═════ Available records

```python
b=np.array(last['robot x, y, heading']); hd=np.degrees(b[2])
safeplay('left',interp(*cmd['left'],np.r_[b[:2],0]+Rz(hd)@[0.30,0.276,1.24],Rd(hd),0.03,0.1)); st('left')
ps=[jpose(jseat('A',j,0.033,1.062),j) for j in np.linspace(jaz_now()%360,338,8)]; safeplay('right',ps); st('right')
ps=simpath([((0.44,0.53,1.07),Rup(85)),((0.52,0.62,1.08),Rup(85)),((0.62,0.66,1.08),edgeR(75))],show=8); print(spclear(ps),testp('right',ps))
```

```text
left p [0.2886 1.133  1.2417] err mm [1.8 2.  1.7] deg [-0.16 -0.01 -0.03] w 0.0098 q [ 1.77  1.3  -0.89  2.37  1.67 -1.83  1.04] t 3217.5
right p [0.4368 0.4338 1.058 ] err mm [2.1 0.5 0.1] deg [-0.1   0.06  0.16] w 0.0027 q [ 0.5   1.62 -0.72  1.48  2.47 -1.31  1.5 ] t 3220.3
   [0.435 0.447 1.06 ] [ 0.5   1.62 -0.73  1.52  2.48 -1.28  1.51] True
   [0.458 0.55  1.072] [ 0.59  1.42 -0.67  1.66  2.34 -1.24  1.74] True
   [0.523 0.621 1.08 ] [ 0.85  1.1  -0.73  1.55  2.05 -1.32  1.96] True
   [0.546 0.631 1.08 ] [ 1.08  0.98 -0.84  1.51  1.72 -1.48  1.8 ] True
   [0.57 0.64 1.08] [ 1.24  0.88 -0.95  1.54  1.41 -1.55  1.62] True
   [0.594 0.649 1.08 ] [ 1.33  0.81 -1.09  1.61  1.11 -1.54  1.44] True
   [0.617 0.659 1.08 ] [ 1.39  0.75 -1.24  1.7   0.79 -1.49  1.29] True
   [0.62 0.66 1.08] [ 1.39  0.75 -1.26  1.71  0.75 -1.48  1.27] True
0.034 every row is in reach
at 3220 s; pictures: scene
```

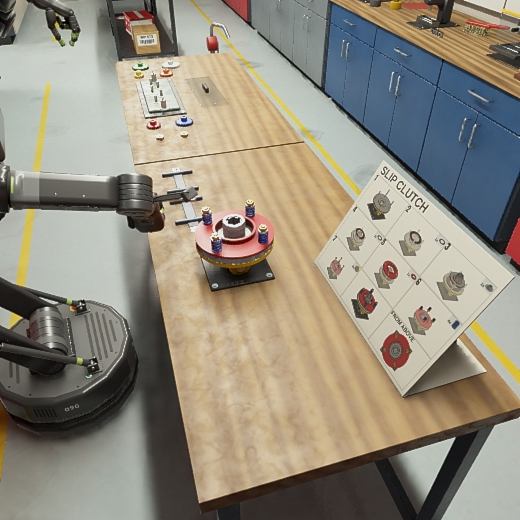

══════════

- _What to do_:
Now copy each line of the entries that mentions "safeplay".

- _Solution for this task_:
safeplay('left',interp(*cmd['left'],np.r_[b[:2],0]+Rz(hd)@[0.30,0.276,1.24],Rd(hd),0.03,0.1)); st('left')
ps=[jpose(jseat('A',j,0.033,1.062),j) for j in np.linspace(jaz_now()%360,338,8)]; safeplay('right',ps); st('right')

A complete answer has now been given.